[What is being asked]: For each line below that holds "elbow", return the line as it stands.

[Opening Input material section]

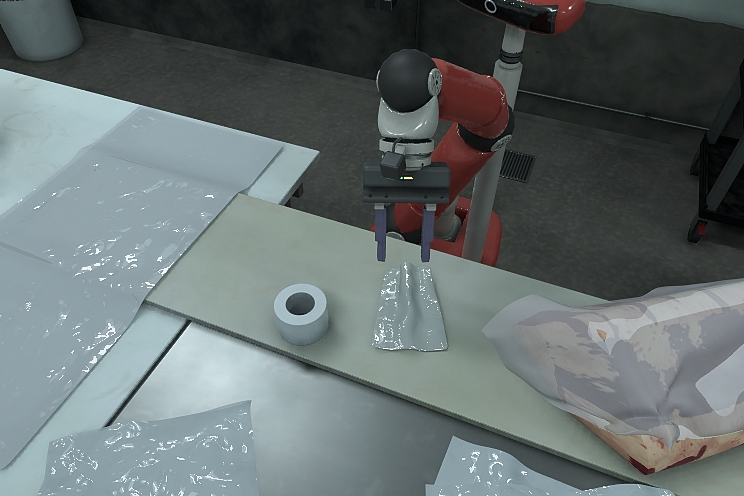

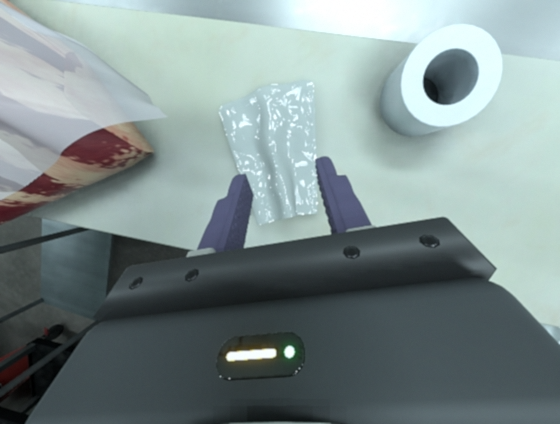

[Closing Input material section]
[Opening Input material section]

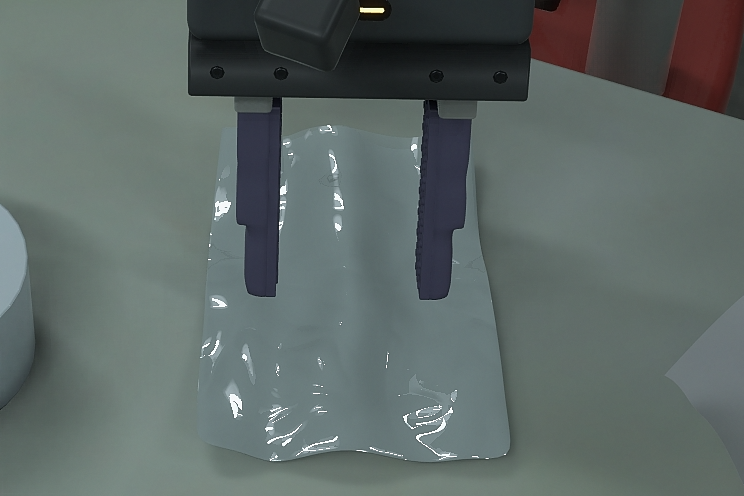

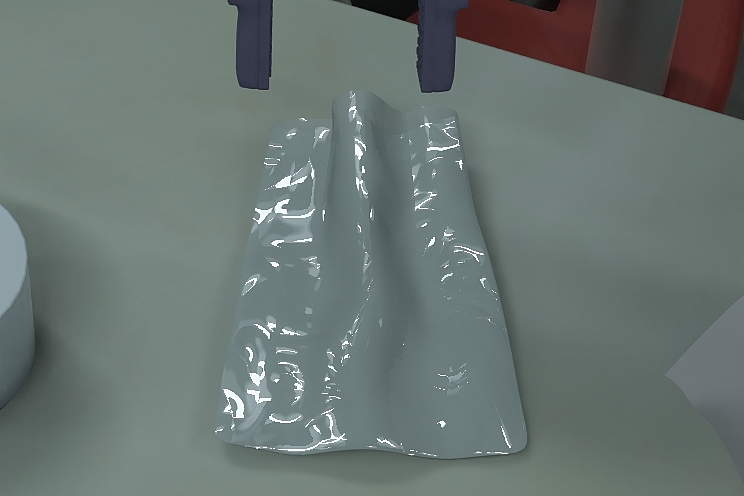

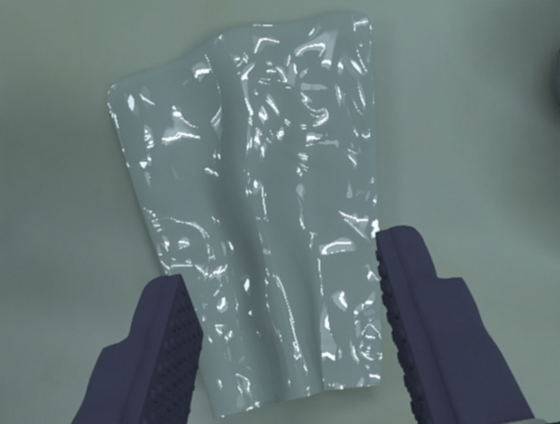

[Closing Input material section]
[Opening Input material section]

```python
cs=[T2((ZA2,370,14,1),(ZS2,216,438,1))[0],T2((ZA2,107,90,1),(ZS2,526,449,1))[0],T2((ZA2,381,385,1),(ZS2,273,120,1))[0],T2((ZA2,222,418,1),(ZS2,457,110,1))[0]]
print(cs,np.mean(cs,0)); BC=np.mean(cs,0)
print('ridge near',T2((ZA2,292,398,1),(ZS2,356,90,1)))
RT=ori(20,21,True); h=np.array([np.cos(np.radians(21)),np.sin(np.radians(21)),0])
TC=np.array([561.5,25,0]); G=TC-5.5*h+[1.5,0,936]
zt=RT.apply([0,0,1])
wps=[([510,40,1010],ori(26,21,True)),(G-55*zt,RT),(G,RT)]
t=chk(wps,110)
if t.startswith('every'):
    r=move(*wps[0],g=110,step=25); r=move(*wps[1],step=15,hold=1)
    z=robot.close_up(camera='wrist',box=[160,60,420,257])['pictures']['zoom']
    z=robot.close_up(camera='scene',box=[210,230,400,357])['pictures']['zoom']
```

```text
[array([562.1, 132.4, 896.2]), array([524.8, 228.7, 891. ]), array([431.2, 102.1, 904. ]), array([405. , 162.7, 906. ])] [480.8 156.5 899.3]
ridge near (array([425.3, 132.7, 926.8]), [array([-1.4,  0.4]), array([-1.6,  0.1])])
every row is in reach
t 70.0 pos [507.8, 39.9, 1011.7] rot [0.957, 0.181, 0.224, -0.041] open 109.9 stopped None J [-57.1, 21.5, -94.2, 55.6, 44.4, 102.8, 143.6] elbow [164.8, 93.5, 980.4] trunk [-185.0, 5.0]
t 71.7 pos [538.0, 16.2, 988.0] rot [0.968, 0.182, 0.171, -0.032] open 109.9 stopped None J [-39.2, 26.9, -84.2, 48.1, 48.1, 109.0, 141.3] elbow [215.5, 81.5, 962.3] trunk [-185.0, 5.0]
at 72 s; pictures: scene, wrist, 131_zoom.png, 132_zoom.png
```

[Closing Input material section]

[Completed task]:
t 70.0 pos [507.8, 39.9, 1011.7] rot [0.957, 0.181, 0.224, -0.041] open 109.9 stopped None J [-57.1, 21.5, -94.2, 55.6, 44.4, 102.8, 143.6] elbow [164.8, 93.5, 980.4] trunk [-185.0, 5.0]
t 71.7 pos [538.0, 16.2, 988.0] rot [0.968, 0.182, 0.171, -0.032] open 109.9 stopped None J [-39.2, 26.9, -84.2, 48.1, 48.1, 109.0, 141.3] elbow [215.5, 81.5, 962.3] trunk [-185.0, 5.0]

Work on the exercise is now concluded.